There are four other modes of operation which I’m not going to get into too much detail on here. PCBC is a variation of CBC. Then there are three other modes of operation (CFB, OFB, and CTR) that work by effectively converting a block cipher into a stream cipher. Note that this does not make the cipher less secure, since the underlying algorithm is still the same. All this means is that the cipher works by XORing a keystream (derived from previous blocks) bit-by-bit with each block rather than performing direct substitutions and permutations as you would with regular AES. Basically rather than applying the AES cipher to the message itself, the algorithm is applied to the keystream and then the encrypted keystream is XORed with the plaintext. To learn more about modes of operation, check out the Wikipedia article here.

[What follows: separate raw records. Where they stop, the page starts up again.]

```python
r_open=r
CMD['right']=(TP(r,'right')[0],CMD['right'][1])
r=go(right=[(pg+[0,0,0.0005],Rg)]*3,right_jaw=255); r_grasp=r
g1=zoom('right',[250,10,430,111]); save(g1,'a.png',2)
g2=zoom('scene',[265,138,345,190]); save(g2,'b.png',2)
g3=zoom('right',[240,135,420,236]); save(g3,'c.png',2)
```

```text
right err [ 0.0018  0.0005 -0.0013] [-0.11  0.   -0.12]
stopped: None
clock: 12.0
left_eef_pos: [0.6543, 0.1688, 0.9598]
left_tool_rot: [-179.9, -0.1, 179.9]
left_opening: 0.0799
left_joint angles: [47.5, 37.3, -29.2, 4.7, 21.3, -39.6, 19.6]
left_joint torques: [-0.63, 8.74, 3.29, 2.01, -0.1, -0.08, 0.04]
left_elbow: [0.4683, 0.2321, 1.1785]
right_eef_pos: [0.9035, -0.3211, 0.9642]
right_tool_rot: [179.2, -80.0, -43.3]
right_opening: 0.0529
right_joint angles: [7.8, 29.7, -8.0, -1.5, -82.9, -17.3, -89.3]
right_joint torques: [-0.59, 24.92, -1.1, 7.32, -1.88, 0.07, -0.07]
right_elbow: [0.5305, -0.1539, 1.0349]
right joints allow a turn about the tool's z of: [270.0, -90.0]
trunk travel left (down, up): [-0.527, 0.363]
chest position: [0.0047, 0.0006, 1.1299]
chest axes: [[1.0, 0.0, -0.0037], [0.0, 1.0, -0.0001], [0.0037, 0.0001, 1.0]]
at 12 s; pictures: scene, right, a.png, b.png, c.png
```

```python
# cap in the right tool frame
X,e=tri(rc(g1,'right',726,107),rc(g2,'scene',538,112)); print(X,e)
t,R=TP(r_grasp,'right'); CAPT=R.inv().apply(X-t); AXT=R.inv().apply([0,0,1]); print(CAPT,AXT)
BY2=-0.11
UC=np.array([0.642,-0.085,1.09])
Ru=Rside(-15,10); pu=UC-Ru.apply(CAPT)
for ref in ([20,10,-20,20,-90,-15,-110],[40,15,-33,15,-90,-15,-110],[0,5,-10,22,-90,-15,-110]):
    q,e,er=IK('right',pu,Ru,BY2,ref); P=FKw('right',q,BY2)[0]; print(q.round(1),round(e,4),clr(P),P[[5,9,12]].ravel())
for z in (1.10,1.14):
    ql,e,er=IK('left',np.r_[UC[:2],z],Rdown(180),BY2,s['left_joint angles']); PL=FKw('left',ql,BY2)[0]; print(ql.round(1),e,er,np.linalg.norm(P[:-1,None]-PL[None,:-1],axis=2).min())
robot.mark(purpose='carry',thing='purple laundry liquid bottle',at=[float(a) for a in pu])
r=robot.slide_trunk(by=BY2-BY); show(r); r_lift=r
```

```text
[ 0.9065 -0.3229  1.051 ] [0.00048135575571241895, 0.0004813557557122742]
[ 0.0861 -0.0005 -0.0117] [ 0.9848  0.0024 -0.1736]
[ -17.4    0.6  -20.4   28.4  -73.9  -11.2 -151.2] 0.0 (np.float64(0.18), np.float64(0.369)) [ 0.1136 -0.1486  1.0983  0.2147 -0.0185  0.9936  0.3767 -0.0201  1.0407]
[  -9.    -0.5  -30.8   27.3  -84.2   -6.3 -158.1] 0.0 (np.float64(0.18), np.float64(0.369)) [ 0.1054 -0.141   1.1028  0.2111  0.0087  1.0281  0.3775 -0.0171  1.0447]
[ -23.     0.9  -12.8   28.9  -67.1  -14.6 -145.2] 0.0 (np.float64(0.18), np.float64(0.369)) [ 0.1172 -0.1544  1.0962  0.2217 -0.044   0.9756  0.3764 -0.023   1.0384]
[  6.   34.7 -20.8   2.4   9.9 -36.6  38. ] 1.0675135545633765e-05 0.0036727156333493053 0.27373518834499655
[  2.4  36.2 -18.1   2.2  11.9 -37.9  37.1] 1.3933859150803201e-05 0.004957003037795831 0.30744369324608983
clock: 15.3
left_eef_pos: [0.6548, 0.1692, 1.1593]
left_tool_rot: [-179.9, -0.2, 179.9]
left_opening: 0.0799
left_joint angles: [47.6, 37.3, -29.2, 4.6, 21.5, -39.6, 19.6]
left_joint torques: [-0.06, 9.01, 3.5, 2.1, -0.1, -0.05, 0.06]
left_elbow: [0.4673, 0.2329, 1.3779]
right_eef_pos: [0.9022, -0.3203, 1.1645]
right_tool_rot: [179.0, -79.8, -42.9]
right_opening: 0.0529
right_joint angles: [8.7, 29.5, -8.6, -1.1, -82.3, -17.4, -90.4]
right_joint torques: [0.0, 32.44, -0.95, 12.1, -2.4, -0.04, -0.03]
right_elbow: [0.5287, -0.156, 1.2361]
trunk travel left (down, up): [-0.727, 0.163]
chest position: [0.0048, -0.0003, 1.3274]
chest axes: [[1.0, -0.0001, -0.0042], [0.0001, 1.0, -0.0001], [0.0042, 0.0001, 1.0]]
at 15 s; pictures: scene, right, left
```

Now I want to touch briefly on key size. Generally speaking, the wider the key, the larger the keyspace an attacker will have to search, and the longer it will take for them to do so. In fact the time it takes to bruteforce a keyspace increases exponentially with the key size, meaning each additional bit doubles the amount of time needed. Eventually a point is reached where the problem of bruteforcing the keyspace simply becomes too complex to solve in a timely manner even by the most powerful supercomputers. This is generally accepted to be around 80 bits. However, the advent of quantum cryptanalysis could double this number to 160 bits. So AES-128 will no longer be sufficient. If you really want to future-proof your backups and keep them safe for a long time, I would suggest using AES-192 (AES-256 is probably overkill and will run more slowly than AES-192).

To conclude this tutorial I will briefly look at some of the other cipher commands available in the OpenSSL command line utility and the ciphers they correspond to:

bf – Blowfish: This is a block cipher developed by the legendary cryptographer Bruce Schneier in 1993. Although widely considered obsolete (it has largely been replaced by Twofish), no cracks for it have been found, so you’re probably safe using it.

des – Data Encryption Standard (DES): the classic block cipher used by the US government in the 70s and 80s. It is easily bruteforceable due to its small key size of only 56 bits. Don’t use it.

des3 – Triple-DES or 3DES: Exactly what it sounds like – a cipher that effectively triples the key size of DES. This algorithm is perfectly secure, but it’s also extremely slow. You’ll probably want to use AES instead.

camellia – Camellia: One of the more recent block ciphers out there. It is probably about as good as if not better than AES, though it hasn’t caught on as much as its rival in terms of popularity.

rc4 – RC4: A stream cipher. It’s best not to use stream ciphers for files on mass storage, again, because of related key attacks. Stream ciphers should only be used for messages being sent in real time.